Emily met her husband, the eighth Viscount Strangford, a noted linguist, after he had given her Egyptian Sepulchres book a review in a journal. They married in 1862 enabling Emily to take her title. Viscount Strangford’s death in 1869 left no progeny, and therefore the Viscountship would be extinguished on her death.

As a result, Viscountess Strangford started a second episode in her life by devoting the rest of her years to nursing, and the newly formed Venerable Order, which she joined in 1873. This included setting up hospitals and clinics in places as far away as Bulgaria and Beirut. Strangford set up field hospitals during the Russo-Turkish War (1877-1878), where she was taken prisoner by the Russians, an experience from which, according to her obituary in the Annual Report of 1889, she never fully recovered. One of her most famous contributions was setting up, on behalf of the Order, the Victoria Hospital in Cairo with medical luminary and Knight of the Order, Herbert Sieveking.

Additionally, Viscountess Strangford composed books on nursing, set-up sub-committees, and lobbied for part-time education of nurses. However, in 1887, en-route to Port Said in Egypt to help set up another hospital, Viscountess Strangford, still highly energetic, but increasingly frail, died of a stroke.

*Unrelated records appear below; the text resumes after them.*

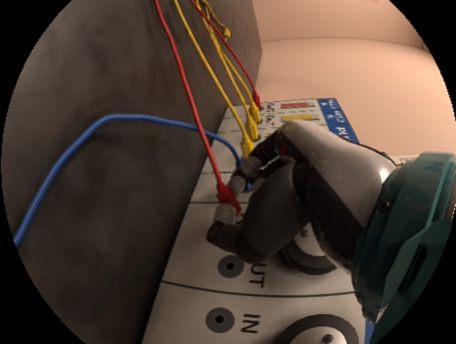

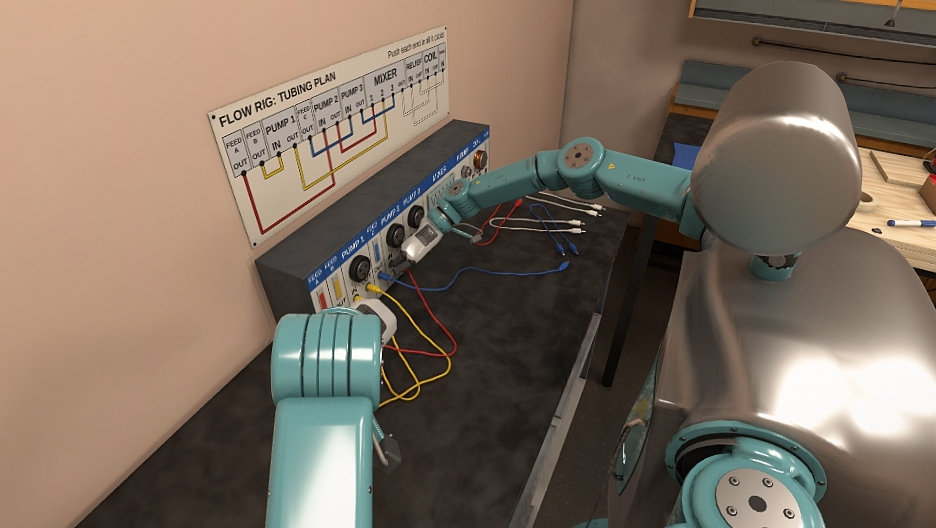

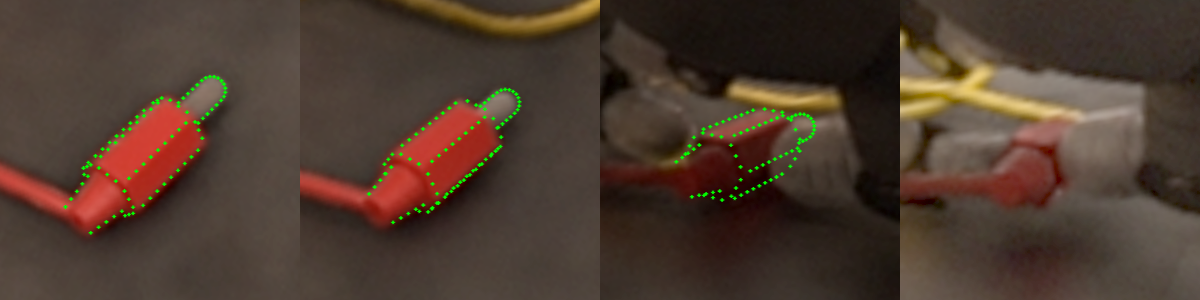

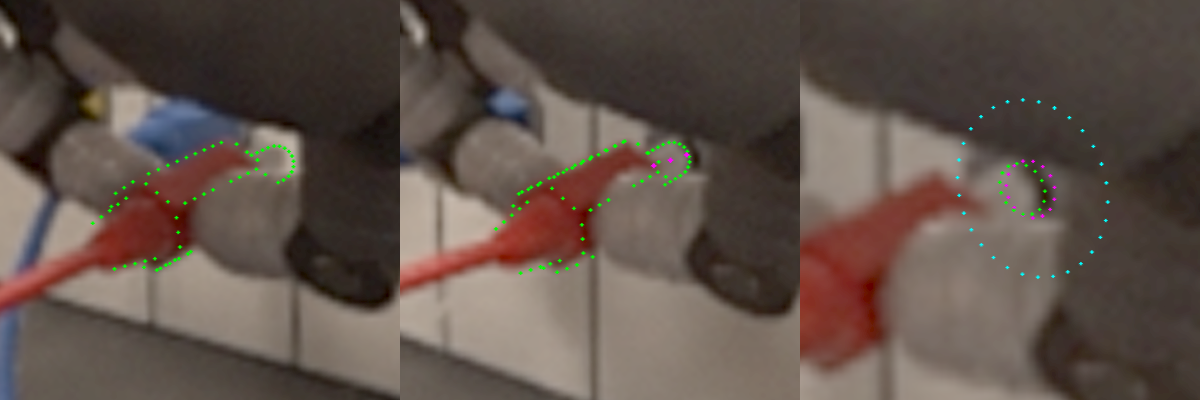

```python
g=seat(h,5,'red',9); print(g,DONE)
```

In her day, Viscountess Strangford’s medical work drew favourable comparisons with her contemporary, Florence Nightingale, but she lacked the latter’s eye for self-promotion. Her intrepid travels to Ottoman lands are less well-known, but they have benefitted the collections at the museum immeasurably.

 

 

Bibliography:

Baigent, E. 2004. ‘Smythe (née Beaufort), Emily Anne, Viscountess Strangford’ in, Dictionary of National Biography (51) Smillie to Sprott. Oxford, 456-7.